What is a Business Analyst?

Today the term Business Analyst is synonymous with a career in the IT industry but the most successful and valuable analysts are those who understand the "business" rather than those who understand IT.

So what exactly is a Business Analyst? What is the Business Analyst's role? What is the best background for this job? What skill set is required? What type of person is the best fit? What training is required and available? Each organisation seems to have its own ideas about the role, skills, responsibilities and expectations. Given the importance of the job, a common definition would assist both practitioners and employers. In this first part we look at just what a Business Analyst is and explore the evolution of the Business Analyst's role.
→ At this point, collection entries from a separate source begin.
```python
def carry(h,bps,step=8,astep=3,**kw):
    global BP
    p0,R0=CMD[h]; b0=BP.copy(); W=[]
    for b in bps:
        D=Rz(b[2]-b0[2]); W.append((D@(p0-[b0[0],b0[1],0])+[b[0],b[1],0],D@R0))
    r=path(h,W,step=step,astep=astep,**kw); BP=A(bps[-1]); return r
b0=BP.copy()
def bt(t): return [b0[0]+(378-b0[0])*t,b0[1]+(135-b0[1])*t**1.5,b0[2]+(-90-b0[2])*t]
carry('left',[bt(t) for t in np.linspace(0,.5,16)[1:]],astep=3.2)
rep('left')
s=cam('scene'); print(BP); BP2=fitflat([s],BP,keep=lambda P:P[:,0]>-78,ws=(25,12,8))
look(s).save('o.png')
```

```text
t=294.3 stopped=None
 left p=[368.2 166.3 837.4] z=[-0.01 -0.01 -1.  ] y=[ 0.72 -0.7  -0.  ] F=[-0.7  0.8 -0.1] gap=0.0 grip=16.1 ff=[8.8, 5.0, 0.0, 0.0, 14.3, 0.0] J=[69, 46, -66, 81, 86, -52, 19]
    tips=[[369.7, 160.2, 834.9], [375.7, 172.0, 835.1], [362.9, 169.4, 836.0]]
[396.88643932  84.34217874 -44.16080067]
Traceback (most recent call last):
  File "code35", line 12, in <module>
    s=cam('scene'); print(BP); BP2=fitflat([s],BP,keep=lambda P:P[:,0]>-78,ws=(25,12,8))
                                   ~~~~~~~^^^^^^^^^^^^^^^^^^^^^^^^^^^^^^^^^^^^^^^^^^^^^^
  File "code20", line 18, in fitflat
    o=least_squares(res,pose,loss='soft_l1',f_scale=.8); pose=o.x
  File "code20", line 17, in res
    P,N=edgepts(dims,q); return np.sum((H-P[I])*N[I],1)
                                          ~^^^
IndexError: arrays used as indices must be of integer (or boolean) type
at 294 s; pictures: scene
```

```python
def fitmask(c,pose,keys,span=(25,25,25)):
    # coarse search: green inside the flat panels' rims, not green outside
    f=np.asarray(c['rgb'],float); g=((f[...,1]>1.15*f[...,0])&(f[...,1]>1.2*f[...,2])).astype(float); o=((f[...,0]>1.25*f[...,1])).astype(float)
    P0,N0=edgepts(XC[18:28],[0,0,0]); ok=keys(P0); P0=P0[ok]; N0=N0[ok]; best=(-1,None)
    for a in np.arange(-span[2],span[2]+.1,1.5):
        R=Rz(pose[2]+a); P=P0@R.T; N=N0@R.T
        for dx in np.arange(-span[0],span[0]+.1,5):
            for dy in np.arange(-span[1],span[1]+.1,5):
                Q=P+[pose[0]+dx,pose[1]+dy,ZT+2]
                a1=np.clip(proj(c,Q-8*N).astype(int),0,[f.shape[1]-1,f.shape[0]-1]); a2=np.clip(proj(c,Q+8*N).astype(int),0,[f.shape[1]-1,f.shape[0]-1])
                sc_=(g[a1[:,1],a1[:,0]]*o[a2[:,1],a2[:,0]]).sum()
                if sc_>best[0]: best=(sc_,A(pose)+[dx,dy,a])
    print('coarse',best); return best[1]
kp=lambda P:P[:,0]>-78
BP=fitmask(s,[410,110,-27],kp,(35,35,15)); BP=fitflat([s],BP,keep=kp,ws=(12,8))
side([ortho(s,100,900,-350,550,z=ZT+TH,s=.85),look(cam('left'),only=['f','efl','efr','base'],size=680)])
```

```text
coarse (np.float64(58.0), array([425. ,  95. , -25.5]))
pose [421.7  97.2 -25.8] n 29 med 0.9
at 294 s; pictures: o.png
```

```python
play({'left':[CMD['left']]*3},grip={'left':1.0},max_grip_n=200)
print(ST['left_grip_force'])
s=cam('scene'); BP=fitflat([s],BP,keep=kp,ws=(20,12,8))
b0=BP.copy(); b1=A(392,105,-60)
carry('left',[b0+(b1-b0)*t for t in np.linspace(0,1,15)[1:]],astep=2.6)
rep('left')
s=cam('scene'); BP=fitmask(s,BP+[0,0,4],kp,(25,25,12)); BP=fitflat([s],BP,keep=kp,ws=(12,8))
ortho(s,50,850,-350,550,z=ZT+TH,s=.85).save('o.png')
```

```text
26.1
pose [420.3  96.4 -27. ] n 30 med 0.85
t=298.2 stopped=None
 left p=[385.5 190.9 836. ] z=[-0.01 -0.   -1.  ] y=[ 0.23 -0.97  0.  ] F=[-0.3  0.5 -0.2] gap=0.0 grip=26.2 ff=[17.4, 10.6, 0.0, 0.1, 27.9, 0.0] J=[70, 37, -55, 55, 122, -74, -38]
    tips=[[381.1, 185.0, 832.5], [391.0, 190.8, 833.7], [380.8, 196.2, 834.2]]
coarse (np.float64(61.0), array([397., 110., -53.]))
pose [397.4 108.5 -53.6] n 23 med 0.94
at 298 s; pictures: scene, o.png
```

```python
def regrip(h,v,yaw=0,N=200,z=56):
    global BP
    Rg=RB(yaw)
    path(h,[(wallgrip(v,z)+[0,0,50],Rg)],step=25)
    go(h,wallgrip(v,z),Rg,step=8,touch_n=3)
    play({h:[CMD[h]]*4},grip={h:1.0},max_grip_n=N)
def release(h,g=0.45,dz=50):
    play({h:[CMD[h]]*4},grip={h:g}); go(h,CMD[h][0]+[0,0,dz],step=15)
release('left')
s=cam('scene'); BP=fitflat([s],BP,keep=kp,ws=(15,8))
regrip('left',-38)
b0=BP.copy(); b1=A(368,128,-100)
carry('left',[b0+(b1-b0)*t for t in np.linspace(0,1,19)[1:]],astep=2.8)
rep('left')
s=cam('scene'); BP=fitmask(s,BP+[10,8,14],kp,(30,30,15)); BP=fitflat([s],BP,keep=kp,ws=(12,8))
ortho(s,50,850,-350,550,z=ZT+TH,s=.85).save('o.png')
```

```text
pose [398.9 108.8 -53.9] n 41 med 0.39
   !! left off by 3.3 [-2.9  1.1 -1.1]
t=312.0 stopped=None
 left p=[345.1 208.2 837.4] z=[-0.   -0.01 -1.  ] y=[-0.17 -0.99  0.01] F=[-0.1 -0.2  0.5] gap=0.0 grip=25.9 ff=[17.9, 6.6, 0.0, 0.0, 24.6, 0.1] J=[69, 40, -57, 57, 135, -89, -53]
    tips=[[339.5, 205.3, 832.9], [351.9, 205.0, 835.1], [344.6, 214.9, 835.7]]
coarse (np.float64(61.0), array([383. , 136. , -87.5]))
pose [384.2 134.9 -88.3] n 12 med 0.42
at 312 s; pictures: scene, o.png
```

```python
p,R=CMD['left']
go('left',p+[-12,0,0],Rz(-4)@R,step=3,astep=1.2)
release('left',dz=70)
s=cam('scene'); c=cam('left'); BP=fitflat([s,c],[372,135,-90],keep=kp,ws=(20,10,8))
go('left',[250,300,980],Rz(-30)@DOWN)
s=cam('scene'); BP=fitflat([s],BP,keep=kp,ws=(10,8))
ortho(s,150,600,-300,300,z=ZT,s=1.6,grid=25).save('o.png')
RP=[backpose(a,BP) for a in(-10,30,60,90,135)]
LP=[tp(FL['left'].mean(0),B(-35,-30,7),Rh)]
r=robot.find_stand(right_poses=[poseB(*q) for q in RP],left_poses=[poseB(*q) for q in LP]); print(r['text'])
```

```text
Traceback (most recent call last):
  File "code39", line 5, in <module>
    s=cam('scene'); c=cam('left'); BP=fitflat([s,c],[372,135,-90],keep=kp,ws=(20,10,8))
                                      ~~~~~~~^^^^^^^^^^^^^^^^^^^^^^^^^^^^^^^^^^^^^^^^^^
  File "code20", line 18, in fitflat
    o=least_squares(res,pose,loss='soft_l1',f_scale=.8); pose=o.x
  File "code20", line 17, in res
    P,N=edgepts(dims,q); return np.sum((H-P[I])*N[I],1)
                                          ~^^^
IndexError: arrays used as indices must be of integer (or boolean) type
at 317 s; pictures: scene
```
The modern Business Analyst - a definition

First we need to clarify our terminology. One of the most commonly accepted definitions of a Business Analyst(B.A.) is that of communicator. The B.A. is the link between the requirements (the client) and the software solution (the development team). The skills required by the B.A. are much more than just good inter-personal communication skills - a range of tools and techniques are needed, as well as an appropriate background and personality. Whilst the modern B.A. performs a highly critical role in software development, the real skills needed for success are not technology centric. It's worth reviewing the evolution of the B.A. to understand how we arrived at this.

Evolution of the Business Analyst

In the early days of commercial computing all of the investigation, design and development work for a software application was performed by the computing specialists, who often had little knowledge of the business they worked in.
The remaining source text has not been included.